Unfortunately, the path of asteroid 2012 DA14 is tilted relative to Earth, requiring too much energy to chase it down for mining.
Sending fuel, water, and building materials into high Earth orbit costs at least 10 million dollars per ton, even using new lower-cost launch vehicles just now coming into service.
"Getting these supplies to serve communications satellites and coming crewed missions to Mars from in-space sources like asteroids is key -- if we are going to explore and settle space," said Rick Tumlinson, Chairman of DSI.
"While this week's visitor isn't going the right way for us to harvest it, there will be others that are, and we want to be ready when they arrive," he added.
Explaining about how valuable might such an asteroid be, if it were harvestable, DSI experts said, if 2012 DA14 contains 5 percent recoverable water, that alone -- in space as rocket fuel -- might be worth as much as 65 billion dollars.

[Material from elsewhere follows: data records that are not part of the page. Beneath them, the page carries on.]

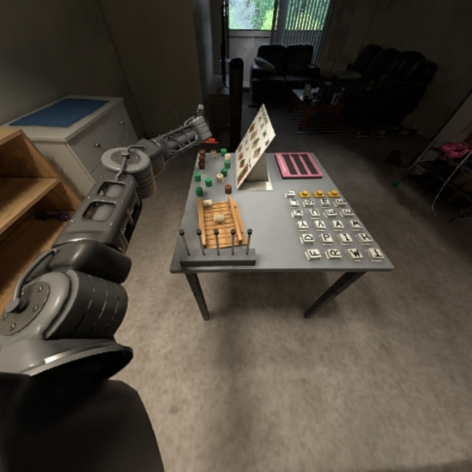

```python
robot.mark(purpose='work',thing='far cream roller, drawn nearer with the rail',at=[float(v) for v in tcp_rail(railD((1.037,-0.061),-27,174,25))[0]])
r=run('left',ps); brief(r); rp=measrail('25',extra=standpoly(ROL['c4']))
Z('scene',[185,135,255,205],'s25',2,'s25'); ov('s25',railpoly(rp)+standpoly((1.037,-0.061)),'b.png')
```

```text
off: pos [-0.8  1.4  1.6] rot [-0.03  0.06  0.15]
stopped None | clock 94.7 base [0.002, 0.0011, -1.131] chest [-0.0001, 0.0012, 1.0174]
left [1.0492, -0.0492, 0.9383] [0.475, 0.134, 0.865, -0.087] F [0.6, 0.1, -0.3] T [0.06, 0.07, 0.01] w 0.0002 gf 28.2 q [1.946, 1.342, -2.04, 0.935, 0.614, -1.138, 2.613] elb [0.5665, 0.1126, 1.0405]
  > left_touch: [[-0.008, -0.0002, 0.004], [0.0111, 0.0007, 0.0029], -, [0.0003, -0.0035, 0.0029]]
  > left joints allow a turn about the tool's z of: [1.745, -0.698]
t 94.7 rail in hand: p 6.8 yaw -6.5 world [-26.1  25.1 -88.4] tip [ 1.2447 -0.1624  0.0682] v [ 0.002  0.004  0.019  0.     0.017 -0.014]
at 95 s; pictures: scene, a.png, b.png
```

If 10 dollars of its mass is easily recovered iron, nickel and other metals that could be worth -- in space as building material -- an additional 130 billion dollars, they said.
Deep Space believes there are thousands of near Earth asteroids that will be easier to chase down than this one.
It plans to send small probes called FireFlies to examine asteroids and allow comparisons with readings taken by Earth and space based telescopes.
They are to be followed by DragonFly sample return missions, to lay the groundwork for potential space mining operations in the 2020 time frame.